The two ratings systems are remarkably similar on the surface, with Lafferty's formula already in use nearly 10 years before Hollinger discovered PER. No one had ever even heard of a Player Efficiency Rating until Hollinger came around, and yet, tucked away on a two-page spread in a 1992 Portland Trail Blazers fan magazine, was a system that seemed to have been built on the same concept. Curious, I went about comparing the two formulas to see how much the two shared.

If you look closer at the actual formula that is used to calculate PER, Hollinger's is slightly modified. In Hollinger's equation, there are some fractions and percentages thrown in, as well as league averages in various statistics and a league-wide PER set at 15.00 PER also adjusts for a team's pace, because a fast-break team will have higher statistics than a team that plays at a slower pace (and I'm not even going to begin to describe how pace is factored into the equation).

Working with only the general description that Lafferty gives the 1992 formula, I can't say with certainty whether it goes more in-depth than the simple formula he described. But I think it's fascinating how something that was so simple and obscure 20 years ago turned into the most talked-about statistic today. Hollinger took something that just barely scratched the surface of player efficiency, altered it, adjusted it, expanded it, and made it into something more in-depth and complex.
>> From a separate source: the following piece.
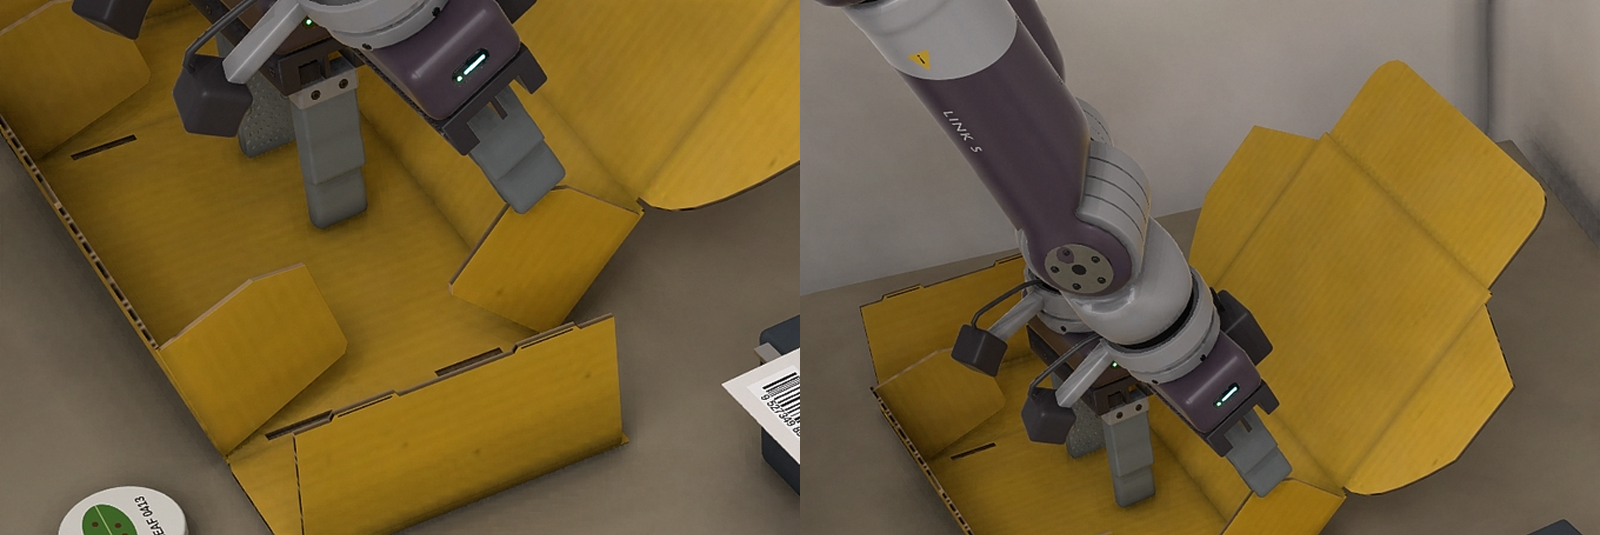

Yes, Hollinger invented his PER, but the concept of a player efficiency system dates back to the years when Hakeem Olajuwon was patrolling the paint and Kevin Johnson was manning the point. Even in 1992, years before Hollinger even stepped on the scene, there was a system that accurately measured which players were better than others; creating a numerical value to take the place of personal fan debates.

But it never became popular until Hollinger's updated version was developed. In the cases where an efficiency system was used, it was relegated to fan newsletters or someone's blog. No matter what the system was or how they differed, it wasn't taken seriously, and didn't catch on in the mainstream. Maybe fans weren't ready for it in 1992, or maybe PER caught on because of the rise of the popularity of sabermetrics in baseball.

Now, it seems like efficiency matters more than individual stats like points and rebounds, and is used as a more effective tool for measuring a player's value. Any way you look at it, the concept was there, it only needed to be refined and revised, which Hollinger did with great success.

I'll bet that back in 1992, Lafferty and Rip City Magazine had no idea that the small concept they used in a filler piece would take off the way it did.